Foi fuzilado na sua força desorientada, enquanto um deus fabricado no


último instante abençoa às pressas a minha maldade organizada e a minha
justiça estupidificada: o que sustenta as paredes de minha casa é a certeza
de que sempre me justificarei, meus amigos não me justificarão, mas meus
inimigos que são os meus cúmplices, esses me cumprimentarão; o que me
sustenta é saber que sempre fabricarei um deus à imagem do que eu
precisar para dormir tranqüila e que outros furtivamente fingirão que
estamos todos certos e que nada há a fazer.

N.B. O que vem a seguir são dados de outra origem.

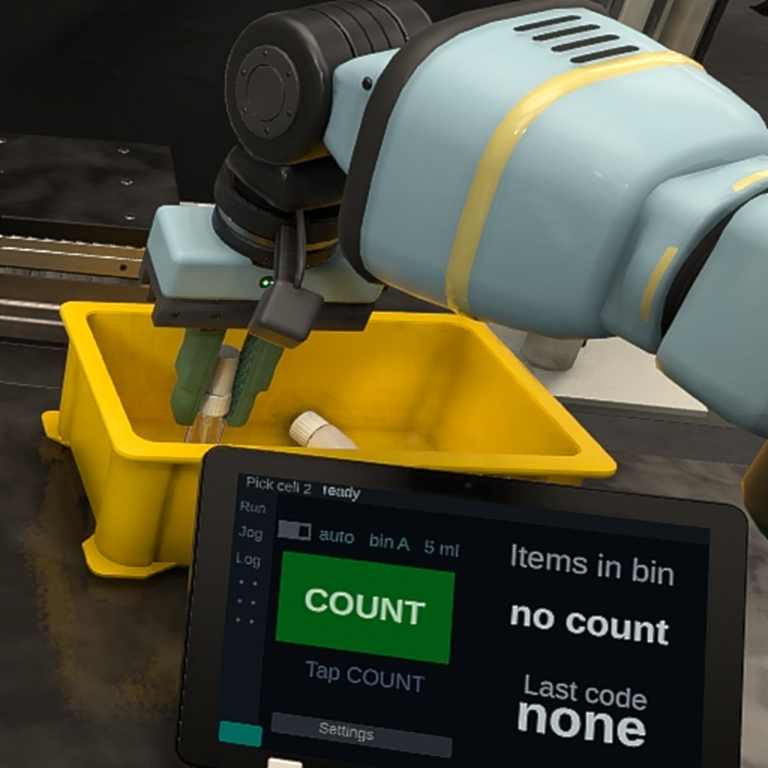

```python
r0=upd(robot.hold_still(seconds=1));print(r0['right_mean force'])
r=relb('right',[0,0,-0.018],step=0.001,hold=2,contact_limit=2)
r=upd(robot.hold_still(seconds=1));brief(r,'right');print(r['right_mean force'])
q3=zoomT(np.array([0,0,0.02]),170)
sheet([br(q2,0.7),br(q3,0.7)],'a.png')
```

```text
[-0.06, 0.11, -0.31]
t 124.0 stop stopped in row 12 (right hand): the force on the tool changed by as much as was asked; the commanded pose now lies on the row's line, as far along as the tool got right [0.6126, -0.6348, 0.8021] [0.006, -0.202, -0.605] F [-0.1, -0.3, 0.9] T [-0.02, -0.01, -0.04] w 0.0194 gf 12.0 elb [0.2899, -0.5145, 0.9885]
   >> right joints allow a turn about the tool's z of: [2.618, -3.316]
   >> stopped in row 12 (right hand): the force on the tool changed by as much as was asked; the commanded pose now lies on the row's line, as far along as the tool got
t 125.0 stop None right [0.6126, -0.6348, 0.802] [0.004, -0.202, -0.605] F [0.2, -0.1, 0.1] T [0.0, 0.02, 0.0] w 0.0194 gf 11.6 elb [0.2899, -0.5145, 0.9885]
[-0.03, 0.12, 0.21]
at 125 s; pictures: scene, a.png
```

Tudo isso, sim, pois somos os sonsos essenciais, baluartes de alguma


coisa. E sobretudo procurar não entender.
Porque quem entende desorganiza. Há alguma coisa em nós que
desorganizaria tudo — uma coisa que entende. Essa coisa que fica muda
diante do homem sem o gorro e sem os sapatos, e para tê-los ele roubou e
matou; e fica muda diante do São Jorge de ouro e diamantes. Essa alguma
coisa muito séria em mim fica ainda mais séria diante do homem
metralhado. Essa alguma coisa é o assassino em mim? Não, é desespero
em nós. Feito doidos, nós o conhecemos, a esse homem morto onde a
grama de radium se incendiara. Mas só feito doidos, e não como sonsos, o
conhecemos. É como doido que entro pela vida que tantas vezes não tem
porta, e como doido compreendo o que é perigoso compreender, e só
como doido é que sinto o amor profundo, aquele que se confirma quando
vejo que o radium se irradiará de qualquer modo, se não for pela confiança,
pela esperança e pelo amor, então miseravelmente pela doente coragem de
destruição. Se eu não fosse doido, eu seria oitocentos policiais com
oitocentas metralhadoras, e esta seria a minha honorabilidade.
Até que viesse uma justiça um pouco mais doida. Uma que levasse em
conta que todos temos que falar por um homem que se desesperou
porque neste a fala humana já falhou, ele já é tão mudo que só o bruto
grito desarticulado serve de sinalização.

Uma justiça prévia que se lembrasse de que nossa grande luta é a do


medo, e que um homem que mata muito é porque teve muito medo.
Sobretudo uma justiça que se olhasse a si própria, e que visse que
nós todos, lama viva, somos escuros, e por isso nem mesmo a
maldade de um homem pode ser entregue à maldade de outro homem:
para que este não possa cometer livre e aprovadamente um crime de
fuzilamento.
Uma justiça que não se esqueça de que nós todos somos perigosos, e que
na hora em que o justiceiro mata, ele não está mais nos protegendo nem
querendo eliminar um criminoso, ele está cometendo o seu crime
particular, um longamente guardado. Na hora de matar um criminoso –
nesse instante está sendo morto um inocente. Não, não é que eu queira o
sublime, nem as coisas que foram se tornando as palavras que me fazem
dormir tranqüila, mistura de perdão, de caridade vaga, nós que nos
refugiamos no abstrato.

O que eu quero é muito mais áspero e mais difícil: quero o terreno.